Here is a spotted flycatcher that was also going after the insects. This bird was actually perched near a bird banding station. Some nets were out, but they were closed and tied up--easy for the birds to see and difficult or them to become trapped. The flimsy insects did get caught in them and the flycatcher took full advantage of the situation, flying down get the bugs trapped in the nets. This bird was not the brightest bulb on the tree...the next morning, one of the researchers unfurled the nets and withing moments...
The spotted flycatcher was caught in the nets and banded (or ringed as they call it over there).
As the light became too dim to photograph, all of us made our way back to the station for nourishment. I avoided tap water on this trip (and for those curious, I did not get any shots before I left, my tetnus was updated, and I opted to not get any of the Hepatitus or Typhiod vaccines). I stuck with bottled water, Fanta, beer, vodka, wine, and aquavit.
Meals were interesting, you would get something like the rice and meat dish seen above and you would think, "OK, we're near China, this is going to have an Asian flavor to it." It did not, it was quite bland and refused to make any kind of flavor statement. It was good filling food, but not a taste sensation. I would say that the one constant with all our meals was tomatoes and cucumbers. Those were served with breakfast, lunch, and dinner. Often in the form of a salad with a light dill vinagerette or as in the case of our packed lunches--just raw. Bread was also a constant--we either had very dry crusty bread or a fried dough ball...kind of like a donut without the sugar.

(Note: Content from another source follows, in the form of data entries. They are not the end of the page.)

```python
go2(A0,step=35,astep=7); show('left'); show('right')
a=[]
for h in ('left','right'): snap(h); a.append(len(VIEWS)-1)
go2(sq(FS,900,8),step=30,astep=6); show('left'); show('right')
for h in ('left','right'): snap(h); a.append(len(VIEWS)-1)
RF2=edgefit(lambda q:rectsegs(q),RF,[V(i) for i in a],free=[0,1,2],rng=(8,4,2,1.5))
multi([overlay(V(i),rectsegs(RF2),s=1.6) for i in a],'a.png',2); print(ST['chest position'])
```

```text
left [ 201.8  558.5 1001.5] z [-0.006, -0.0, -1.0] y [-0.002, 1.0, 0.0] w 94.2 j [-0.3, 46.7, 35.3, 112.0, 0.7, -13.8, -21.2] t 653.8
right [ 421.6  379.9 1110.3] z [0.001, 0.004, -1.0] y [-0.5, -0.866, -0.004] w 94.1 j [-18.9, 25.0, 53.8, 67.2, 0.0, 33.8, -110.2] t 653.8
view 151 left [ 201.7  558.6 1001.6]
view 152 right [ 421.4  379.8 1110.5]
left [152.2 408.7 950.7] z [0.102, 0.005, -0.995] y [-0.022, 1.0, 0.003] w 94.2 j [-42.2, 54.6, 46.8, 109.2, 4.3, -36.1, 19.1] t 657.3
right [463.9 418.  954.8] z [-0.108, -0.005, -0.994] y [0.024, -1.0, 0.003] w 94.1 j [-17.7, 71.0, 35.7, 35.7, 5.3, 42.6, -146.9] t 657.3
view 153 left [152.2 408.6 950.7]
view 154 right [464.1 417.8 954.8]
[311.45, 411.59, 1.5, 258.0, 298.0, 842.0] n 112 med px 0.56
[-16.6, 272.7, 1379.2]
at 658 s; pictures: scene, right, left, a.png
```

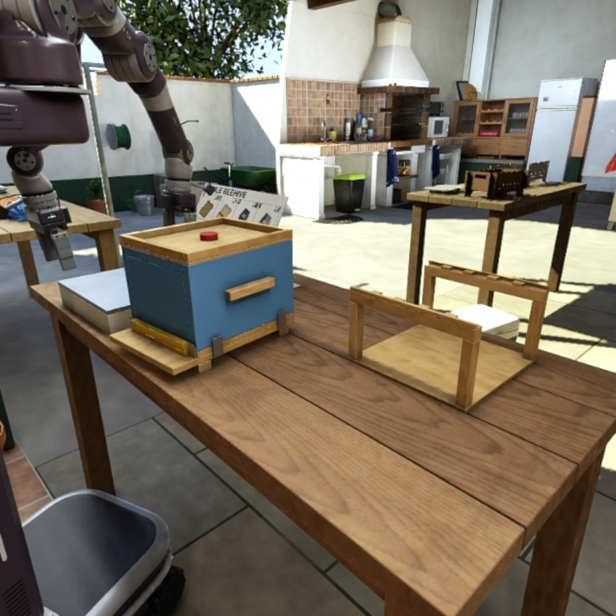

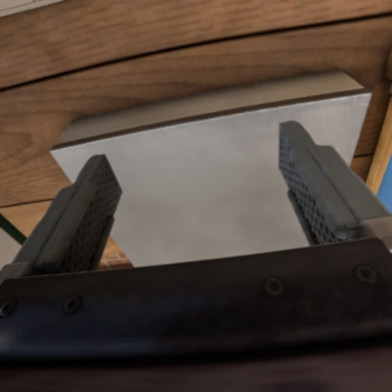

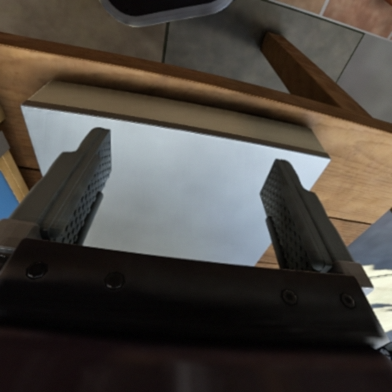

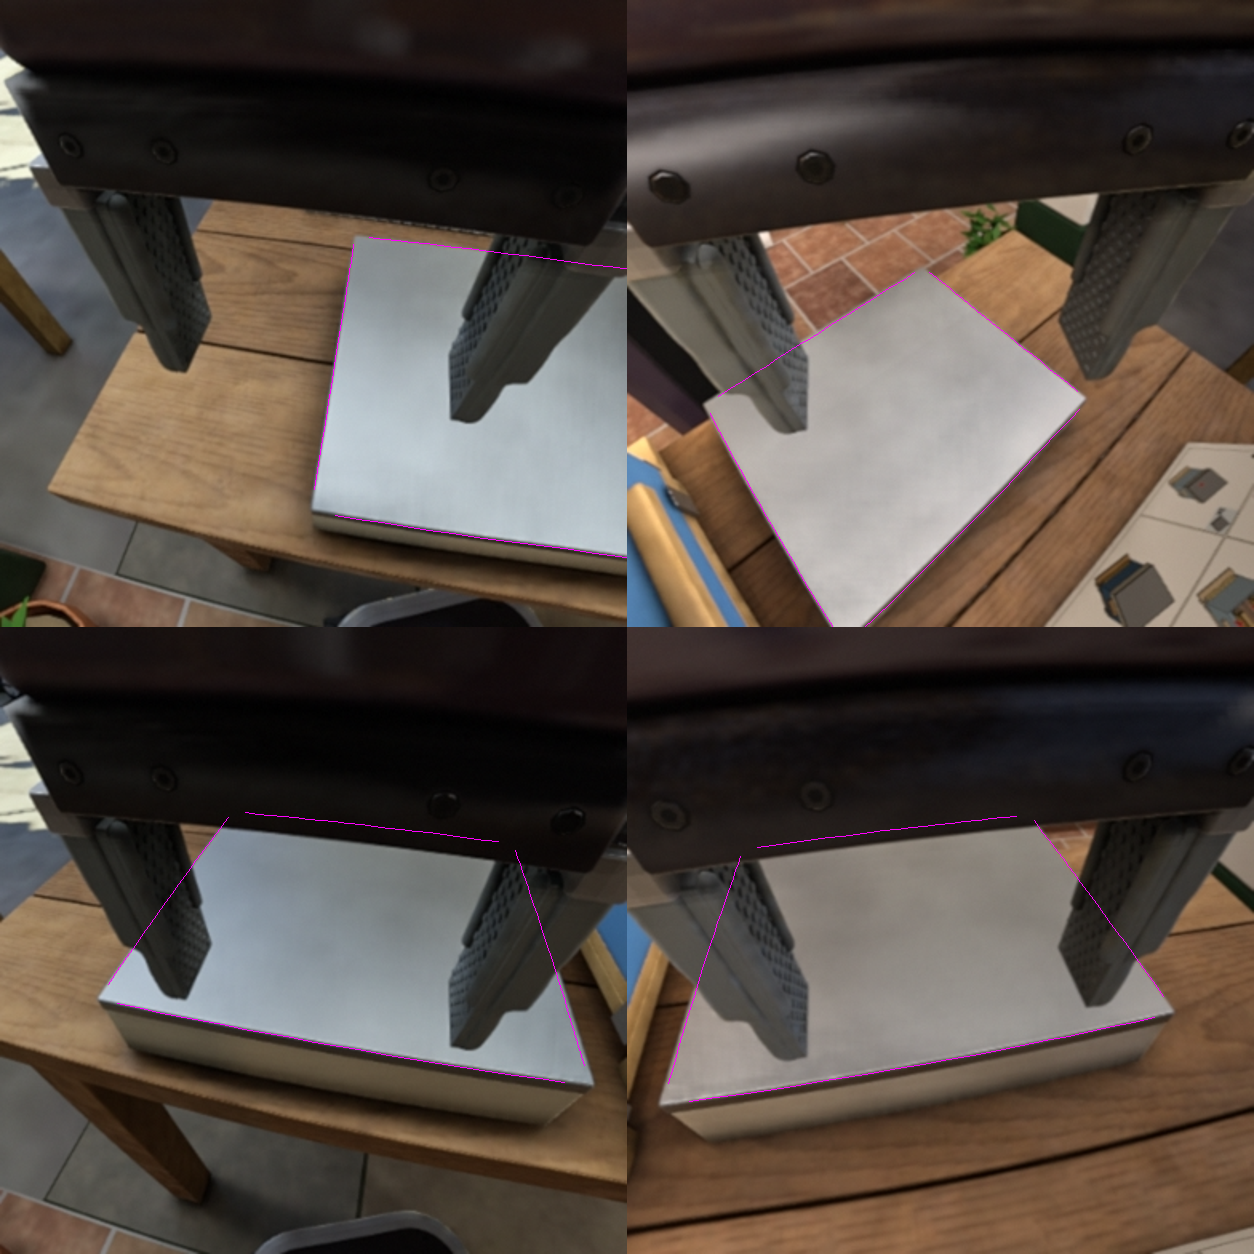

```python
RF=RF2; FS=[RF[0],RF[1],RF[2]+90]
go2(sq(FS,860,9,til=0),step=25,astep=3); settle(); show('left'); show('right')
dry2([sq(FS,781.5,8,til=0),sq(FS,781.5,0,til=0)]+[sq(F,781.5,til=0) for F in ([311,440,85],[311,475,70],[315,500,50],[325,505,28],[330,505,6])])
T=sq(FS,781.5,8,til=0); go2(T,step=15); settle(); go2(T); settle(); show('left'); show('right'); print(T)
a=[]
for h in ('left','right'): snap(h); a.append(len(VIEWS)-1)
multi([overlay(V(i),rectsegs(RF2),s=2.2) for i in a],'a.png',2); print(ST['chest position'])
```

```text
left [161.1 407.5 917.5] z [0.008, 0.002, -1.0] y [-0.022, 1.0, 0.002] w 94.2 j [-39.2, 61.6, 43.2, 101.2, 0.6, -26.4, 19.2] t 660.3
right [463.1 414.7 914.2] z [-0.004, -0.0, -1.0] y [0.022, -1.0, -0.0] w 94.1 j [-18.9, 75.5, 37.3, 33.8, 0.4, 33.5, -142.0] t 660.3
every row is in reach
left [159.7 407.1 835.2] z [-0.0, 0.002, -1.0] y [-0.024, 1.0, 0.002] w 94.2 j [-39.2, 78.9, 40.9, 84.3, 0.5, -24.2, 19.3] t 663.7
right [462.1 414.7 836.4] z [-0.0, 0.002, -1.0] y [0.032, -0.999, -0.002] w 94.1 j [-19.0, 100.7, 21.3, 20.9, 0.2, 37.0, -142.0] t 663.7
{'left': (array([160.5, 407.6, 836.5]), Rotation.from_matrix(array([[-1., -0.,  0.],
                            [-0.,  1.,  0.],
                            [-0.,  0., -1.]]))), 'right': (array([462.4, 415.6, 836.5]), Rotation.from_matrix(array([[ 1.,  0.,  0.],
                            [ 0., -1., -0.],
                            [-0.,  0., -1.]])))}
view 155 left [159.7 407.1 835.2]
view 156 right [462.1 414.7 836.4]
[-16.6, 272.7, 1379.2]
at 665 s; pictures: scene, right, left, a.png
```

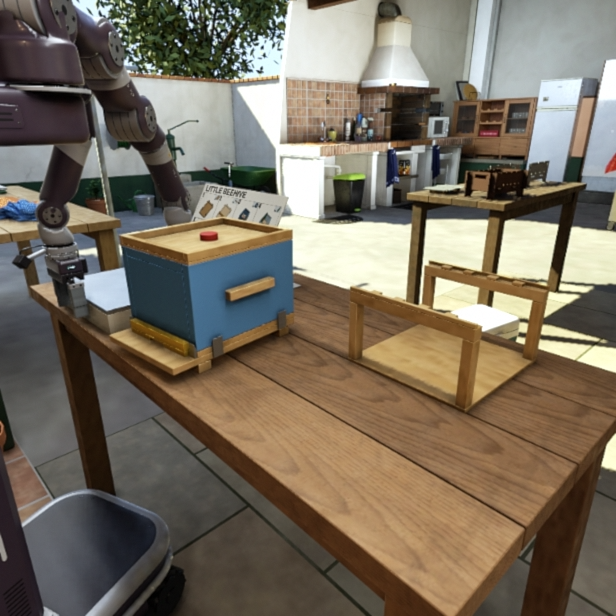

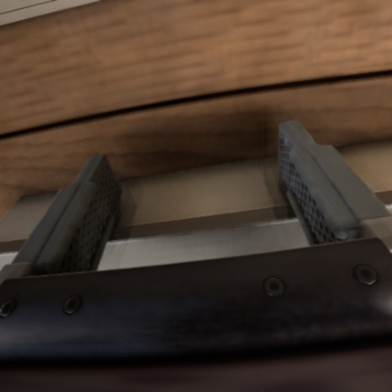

After dinner we sat around a bonfire with our box beer. The fire was no small feet--trees are few and far between on the Steppes, so it was made with wood from old crates or collapsing building near the station.
We were treated to the music styling of a young woman not only dressed in traditional costume, but also played a small guitar of Kazak folk tunes. It started with her and later her father played a few tunes on the instrument. The small guitar looking instrument only had two strings, but both players got incredible harmonies out of it. I caught a little on my camera--and do listen, it's incredible for how simple and instrument it looks:
A lovely way to end a day of amazing birding and it was exciting to know that more adventures awaited us.